Edie was owned by at least three different slavemasters during her lifetime, and she was sold to her last master, Thomas Salsbury, to settle a debt. Thomas drafted a will in 1844 freeing Edie and the rest of his 20 or so slaves, upon his death and the death of his wife, and leaving them all of the 500-plus acres of land that he owned. But in 1850 Kentucky amended its state constitution to require all emancipated slaves to leave the state in order to be free—they had to go in exile—they even made it a felony for them to remain or to ever return to the state. So when Thomas Salsbury’s wife died in 1860, Edie filed suit to demand the right to remain in Kentucky, to inherit her fair share of that land, and for the freedom of herself and her 12 children. She argued that Kentucky’s constitutional amendments should not apply to her, her children and the others, because their former master, Thomas Salsbury, drafted his will before that state constitution was amended. When Edie filed her suit in 1860, the federal courts were closed off to her, because the Supreme Court had ruled three years earlier in the Dred Scott case that Blacks had no standing to sue in the federal courts because only citizens could avail themselves in that court and Black people were not citizens and could never be citizens, or even “persons,” within the meaning of the original U.S. Constitution. So in 1860, Edie filed her lawsuit in the only forum open to her, Muhlenberg County Circuit Court; and in 1862, in the midst of the Civil War, she won! The court decreed that Thomas Salsbury intended that Edie and the others would be free and be able to remain in Kentucky, and that because he expressed his intent prior to the amendment of the Kentucky Constitution, his intent should govern.
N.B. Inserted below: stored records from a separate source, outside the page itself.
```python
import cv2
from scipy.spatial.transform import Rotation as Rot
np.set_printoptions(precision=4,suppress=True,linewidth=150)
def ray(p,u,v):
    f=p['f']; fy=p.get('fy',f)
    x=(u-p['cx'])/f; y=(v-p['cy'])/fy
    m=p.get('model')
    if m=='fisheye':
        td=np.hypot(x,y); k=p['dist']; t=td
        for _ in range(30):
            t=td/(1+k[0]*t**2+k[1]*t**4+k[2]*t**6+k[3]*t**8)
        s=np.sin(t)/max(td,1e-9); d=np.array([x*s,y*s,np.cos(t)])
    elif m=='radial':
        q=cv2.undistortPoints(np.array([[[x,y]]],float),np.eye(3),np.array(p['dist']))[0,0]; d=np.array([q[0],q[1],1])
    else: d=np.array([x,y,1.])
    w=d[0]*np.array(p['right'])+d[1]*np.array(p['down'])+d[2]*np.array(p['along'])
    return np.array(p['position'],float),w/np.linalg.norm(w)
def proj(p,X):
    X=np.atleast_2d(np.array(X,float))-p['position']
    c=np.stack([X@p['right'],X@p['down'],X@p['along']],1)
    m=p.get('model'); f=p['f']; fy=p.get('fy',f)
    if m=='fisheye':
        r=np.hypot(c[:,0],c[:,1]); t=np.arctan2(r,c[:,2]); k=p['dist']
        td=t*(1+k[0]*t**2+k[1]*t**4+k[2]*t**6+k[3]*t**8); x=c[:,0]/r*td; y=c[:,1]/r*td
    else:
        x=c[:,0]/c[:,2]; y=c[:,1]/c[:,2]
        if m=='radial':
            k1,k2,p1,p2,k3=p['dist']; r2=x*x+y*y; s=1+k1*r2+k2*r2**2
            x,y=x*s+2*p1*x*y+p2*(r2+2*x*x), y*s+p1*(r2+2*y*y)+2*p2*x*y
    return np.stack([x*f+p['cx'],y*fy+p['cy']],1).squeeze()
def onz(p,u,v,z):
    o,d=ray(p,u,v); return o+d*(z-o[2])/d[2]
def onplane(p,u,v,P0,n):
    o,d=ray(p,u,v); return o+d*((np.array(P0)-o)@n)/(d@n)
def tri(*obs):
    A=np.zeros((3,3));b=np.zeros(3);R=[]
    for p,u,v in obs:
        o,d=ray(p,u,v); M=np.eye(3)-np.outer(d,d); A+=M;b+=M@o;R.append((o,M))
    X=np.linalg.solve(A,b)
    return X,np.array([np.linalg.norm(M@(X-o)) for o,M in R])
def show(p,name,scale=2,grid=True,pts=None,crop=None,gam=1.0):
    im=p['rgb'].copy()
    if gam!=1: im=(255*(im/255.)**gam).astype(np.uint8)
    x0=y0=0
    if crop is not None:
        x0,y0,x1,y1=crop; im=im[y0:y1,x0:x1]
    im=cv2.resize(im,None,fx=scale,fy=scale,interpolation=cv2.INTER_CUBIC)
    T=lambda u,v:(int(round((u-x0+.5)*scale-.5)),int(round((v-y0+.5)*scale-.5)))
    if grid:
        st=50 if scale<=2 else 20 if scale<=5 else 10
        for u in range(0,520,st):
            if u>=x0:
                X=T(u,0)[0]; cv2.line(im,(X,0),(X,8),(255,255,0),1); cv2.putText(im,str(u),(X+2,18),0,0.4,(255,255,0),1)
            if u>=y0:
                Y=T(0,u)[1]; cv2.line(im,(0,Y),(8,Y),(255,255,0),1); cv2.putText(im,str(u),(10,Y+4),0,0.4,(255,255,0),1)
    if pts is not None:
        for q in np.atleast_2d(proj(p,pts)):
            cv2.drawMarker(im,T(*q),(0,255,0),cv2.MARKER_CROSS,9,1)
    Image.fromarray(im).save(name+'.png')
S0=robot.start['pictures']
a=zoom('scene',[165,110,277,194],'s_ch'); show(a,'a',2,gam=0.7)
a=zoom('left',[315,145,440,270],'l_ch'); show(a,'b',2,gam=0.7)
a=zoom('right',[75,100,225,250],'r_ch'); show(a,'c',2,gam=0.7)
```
Edie and her children, who included my great-great-great-grandfather, inherited more freedom from the original intent of the words of Thomas Salsbury than from the original intent of the words of Thomas Jefferson. I am here today due to the grit of Edie. I am here because she had the determination to seek justice, despite all of the injustice that surrounded her. I am here because of the perseverance of Nancy, who endured a pregnancy and brought forth a son, despite the absolute despair she must have felt about his future while in the bowels of that slave ship. I am here because of the sacrifices my mother made to help me get the best education I could possibly obtain. I am here because of the many people who envisioned that liberty, justice, and equality should have their full meanings, consistent with the broad context of the Constitution, rather than the cramped definition of persons whose understanding of those concepts was corrupted, at least in part, by their inhumanity and bias.
Me standing here today, particularly as a judge on one of the most important courts in this country, and appointed by a Black president of the United States, is literally “the substance of things hoped for, the evidence of things not seen.”
Keep the faith, always keep the faith. God bless you.